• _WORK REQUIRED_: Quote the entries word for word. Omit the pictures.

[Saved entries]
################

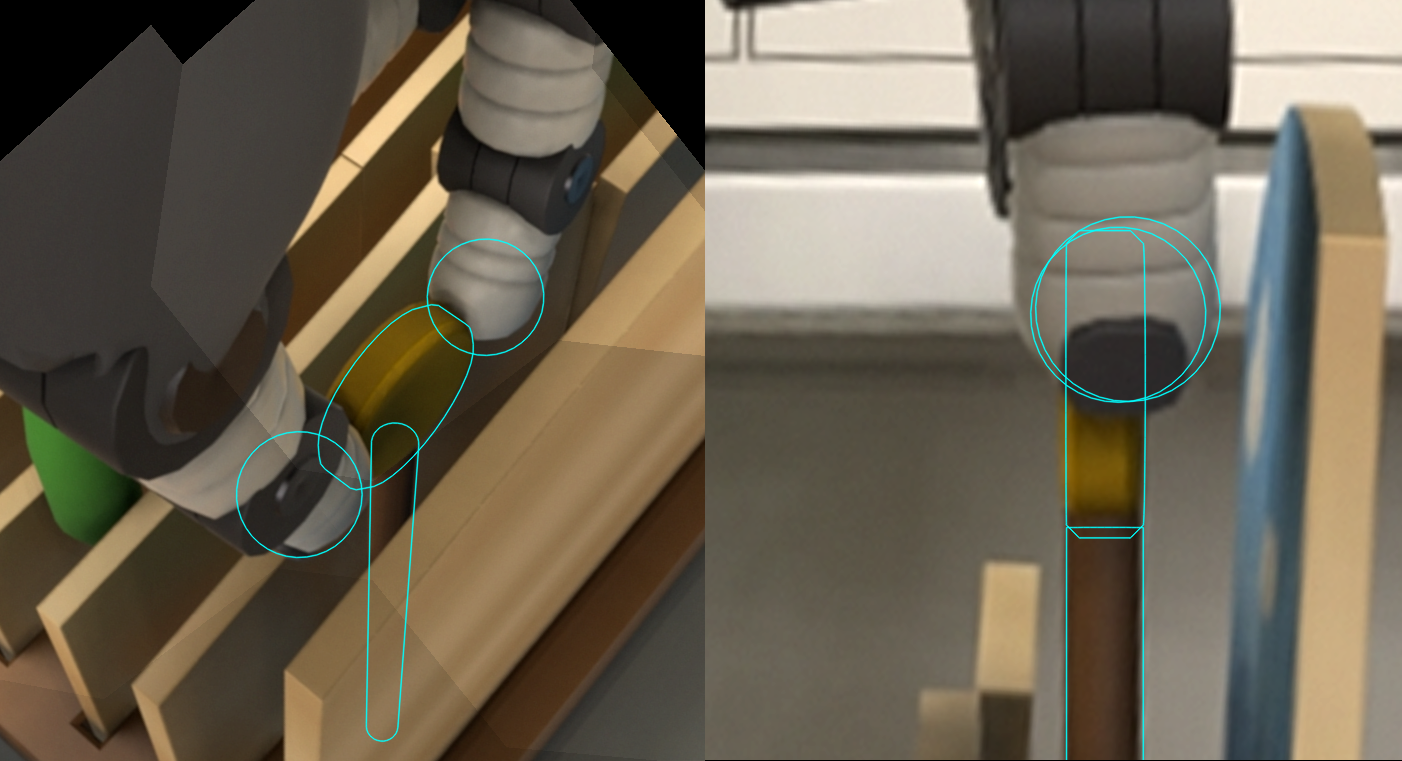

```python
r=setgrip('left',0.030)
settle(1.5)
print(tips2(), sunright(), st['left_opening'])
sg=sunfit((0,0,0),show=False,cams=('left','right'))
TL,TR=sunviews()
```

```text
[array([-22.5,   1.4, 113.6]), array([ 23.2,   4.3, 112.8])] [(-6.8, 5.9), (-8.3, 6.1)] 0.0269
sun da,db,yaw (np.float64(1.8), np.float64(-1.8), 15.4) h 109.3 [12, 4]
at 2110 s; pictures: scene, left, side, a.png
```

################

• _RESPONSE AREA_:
```python
r=setgrip('left',0.030)
settle(1.5)
print(tips2(), sunright(), st['left_opening'])
sg=sunfit((0,0,0),show=False,cams=('left','right'))
TL,TR=sunviews()
```

```text
[array([-22.5,   1.4, 113.6]), array([ 23.2,   4.3, 112.8])] [(-6.8, 5.9), (-8.3, 6.1)] 0.0269
sun da,db,yaw (np.float64(1.8), np.float64(-1.8), 15.4) h 109.3 [12, 4]
at 2110 s; pictures: scene, left, side, a.png
```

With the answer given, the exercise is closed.